I decided to take a shower and clear my head ‘cause it felt like it was going to explode.After I finished I put on an oversize T-shirt and headed to the kitchen.Some random boxes were placed near the door.

” What’s with those?”

” Oh sorry, I forgot to tell you. Alexa is moving out..” Freaking bitch. So she really was stupid after all. She left me to live alone with her boyfriend. Huh, this girl was an idiot. Jax may be my best friend but that doesn’t mean I never looked for something more. The distance stand in my way though.That and…. oh fuck! How could I forget about Kai?! Damn it!

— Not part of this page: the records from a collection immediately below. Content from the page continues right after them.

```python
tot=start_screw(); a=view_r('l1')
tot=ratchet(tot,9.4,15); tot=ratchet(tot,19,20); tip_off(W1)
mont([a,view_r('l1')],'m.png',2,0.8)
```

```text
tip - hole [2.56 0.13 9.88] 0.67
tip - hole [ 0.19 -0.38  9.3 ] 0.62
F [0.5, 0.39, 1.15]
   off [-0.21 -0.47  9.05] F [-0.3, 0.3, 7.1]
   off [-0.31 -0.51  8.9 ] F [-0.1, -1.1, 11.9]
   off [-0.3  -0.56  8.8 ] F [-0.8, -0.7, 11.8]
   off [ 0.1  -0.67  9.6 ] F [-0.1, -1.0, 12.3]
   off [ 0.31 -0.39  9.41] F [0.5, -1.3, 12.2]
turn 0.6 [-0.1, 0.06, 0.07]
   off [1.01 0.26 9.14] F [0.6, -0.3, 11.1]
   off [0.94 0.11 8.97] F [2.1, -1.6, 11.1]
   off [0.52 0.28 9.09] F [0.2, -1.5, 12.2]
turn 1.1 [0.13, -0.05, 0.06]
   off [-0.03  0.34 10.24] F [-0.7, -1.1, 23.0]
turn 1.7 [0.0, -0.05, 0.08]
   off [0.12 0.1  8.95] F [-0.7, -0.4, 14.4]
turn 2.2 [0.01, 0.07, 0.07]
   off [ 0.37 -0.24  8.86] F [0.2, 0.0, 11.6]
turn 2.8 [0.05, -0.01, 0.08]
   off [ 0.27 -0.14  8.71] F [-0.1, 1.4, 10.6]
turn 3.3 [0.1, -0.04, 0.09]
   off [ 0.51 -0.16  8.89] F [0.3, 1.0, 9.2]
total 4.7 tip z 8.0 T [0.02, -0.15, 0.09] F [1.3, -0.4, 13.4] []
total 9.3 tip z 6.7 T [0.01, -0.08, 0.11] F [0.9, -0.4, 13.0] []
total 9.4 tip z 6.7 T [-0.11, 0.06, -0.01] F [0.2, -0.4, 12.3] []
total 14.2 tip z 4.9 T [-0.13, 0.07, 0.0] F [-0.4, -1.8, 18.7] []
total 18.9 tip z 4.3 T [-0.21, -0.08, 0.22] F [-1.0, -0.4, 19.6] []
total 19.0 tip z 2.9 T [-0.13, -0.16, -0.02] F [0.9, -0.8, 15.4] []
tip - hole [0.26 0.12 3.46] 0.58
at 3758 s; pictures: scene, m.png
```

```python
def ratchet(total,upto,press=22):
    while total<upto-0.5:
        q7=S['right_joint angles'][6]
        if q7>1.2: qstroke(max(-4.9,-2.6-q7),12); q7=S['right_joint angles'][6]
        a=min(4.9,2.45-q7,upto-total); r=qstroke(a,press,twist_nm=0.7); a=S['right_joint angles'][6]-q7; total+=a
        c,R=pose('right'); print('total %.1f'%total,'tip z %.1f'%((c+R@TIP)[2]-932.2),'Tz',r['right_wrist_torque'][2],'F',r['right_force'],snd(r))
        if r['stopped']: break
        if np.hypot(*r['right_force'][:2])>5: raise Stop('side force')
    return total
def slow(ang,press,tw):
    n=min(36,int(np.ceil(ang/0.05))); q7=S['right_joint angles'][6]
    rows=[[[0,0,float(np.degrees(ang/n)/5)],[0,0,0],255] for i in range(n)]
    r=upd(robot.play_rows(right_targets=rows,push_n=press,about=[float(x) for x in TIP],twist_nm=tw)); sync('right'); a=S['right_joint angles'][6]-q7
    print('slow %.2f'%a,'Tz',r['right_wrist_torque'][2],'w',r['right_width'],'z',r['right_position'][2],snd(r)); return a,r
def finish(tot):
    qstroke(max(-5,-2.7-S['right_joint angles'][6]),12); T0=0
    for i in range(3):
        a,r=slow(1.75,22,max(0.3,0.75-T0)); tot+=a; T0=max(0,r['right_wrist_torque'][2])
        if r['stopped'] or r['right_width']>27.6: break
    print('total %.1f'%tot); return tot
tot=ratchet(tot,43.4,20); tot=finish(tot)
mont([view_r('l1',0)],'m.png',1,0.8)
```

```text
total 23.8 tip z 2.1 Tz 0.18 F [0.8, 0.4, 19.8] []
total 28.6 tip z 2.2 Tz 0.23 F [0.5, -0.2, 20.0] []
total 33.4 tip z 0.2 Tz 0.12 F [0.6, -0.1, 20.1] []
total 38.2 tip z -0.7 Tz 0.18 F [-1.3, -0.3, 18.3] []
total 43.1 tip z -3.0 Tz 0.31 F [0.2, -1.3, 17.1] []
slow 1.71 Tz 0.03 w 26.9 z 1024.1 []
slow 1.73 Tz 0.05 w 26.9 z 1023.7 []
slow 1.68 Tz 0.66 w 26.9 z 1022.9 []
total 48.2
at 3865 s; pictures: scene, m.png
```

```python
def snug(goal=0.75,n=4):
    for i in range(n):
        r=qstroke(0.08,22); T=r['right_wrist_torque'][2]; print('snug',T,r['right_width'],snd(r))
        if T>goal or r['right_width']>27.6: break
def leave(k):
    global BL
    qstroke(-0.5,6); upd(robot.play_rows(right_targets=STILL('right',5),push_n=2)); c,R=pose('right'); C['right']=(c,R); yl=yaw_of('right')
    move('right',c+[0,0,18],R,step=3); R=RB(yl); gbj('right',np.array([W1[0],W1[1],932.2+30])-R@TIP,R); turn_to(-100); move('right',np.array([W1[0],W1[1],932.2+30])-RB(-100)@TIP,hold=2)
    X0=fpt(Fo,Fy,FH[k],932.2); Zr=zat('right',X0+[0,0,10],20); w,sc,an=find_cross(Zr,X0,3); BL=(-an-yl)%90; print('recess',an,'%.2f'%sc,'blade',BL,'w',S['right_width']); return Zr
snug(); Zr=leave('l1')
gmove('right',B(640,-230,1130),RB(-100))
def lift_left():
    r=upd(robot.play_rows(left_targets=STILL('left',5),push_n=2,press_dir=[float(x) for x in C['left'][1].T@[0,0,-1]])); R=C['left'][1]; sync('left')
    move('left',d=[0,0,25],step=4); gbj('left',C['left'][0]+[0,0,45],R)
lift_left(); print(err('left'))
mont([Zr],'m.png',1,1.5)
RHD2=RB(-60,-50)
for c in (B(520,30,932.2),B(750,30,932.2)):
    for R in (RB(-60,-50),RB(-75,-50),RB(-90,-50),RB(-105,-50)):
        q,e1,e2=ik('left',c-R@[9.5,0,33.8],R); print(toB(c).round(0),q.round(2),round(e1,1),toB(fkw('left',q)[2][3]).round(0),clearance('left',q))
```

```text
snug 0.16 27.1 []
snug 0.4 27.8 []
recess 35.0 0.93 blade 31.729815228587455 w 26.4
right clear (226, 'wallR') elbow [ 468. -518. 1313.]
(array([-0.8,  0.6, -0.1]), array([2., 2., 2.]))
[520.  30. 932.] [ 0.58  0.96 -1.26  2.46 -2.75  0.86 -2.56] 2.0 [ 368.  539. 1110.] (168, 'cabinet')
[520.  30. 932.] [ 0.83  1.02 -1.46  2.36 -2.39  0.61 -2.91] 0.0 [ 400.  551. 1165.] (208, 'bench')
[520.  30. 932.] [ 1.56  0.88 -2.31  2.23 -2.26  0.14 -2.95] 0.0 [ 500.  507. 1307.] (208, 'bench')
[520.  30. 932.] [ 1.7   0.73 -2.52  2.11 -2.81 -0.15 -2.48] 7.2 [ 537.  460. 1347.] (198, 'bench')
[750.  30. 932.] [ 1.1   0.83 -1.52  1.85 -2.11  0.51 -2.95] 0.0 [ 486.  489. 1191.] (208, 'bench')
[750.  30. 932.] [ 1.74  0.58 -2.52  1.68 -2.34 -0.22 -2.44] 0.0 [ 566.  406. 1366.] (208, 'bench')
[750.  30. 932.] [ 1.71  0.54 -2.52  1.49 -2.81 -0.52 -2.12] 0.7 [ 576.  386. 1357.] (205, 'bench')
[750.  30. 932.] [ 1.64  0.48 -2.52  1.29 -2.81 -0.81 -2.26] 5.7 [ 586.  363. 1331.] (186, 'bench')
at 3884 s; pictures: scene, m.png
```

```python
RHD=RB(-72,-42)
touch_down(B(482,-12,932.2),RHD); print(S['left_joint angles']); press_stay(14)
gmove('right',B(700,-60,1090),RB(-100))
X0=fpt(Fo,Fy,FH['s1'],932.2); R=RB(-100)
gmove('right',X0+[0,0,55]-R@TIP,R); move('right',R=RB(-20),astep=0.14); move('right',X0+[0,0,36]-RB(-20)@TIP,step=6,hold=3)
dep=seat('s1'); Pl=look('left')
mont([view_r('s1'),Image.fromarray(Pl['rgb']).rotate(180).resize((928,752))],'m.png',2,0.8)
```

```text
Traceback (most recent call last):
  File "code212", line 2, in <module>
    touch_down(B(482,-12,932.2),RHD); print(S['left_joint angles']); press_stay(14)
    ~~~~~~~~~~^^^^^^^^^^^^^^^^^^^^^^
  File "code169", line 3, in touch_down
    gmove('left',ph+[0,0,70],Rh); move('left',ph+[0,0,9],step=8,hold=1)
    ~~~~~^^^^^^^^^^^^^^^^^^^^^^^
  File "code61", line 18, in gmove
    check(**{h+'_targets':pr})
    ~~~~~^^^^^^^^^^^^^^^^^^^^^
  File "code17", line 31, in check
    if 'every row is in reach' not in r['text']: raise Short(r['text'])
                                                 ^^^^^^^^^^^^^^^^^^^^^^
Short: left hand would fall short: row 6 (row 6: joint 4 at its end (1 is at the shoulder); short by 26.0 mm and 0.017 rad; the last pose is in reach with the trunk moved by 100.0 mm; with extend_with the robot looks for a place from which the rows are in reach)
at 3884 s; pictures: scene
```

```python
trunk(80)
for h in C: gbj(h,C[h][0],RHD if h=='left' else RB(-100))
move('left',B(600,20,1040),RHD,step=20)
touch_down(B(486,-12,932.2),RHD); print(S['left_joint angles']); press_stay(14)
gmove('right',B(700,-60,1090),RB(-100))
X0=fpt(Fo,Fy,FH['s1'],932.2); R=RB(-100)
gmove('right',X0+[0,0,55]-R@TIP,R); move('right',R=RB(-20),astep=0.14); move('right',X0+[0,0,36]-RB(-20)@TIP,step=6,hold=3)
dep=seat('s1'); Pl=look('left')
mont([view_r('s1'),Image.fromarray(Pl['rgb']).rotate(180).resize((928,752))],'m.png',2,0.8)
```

I needed to find him.I needed to tell him how sorry I was. It wasn’t my intention to hurt him, but I did. And I felt awful for that.

” You ok? ” I nodded. But I wasn’t, my life was just so confusing.The black rose on Jax’s chest ant the one in my basket, the dream and Kai.

” So , you still ain’t gonna tell me where this nightmares came from? ”

” I don’t know. But can I ask you something? ”

” Yep. ”

” Tell me about your family.”

” My dad raised me by the age 10. Then I ran away ‘cause I couldn’t stand staying there anymore. ”

” What about your mom? ”

” I never knew her. She died when I was 6 months old. They said it was suicide. But I always thought it was my dad.” That makes total sense.

After breakfast with Jax I left the apartment. I decided to go and see if I could find Kai.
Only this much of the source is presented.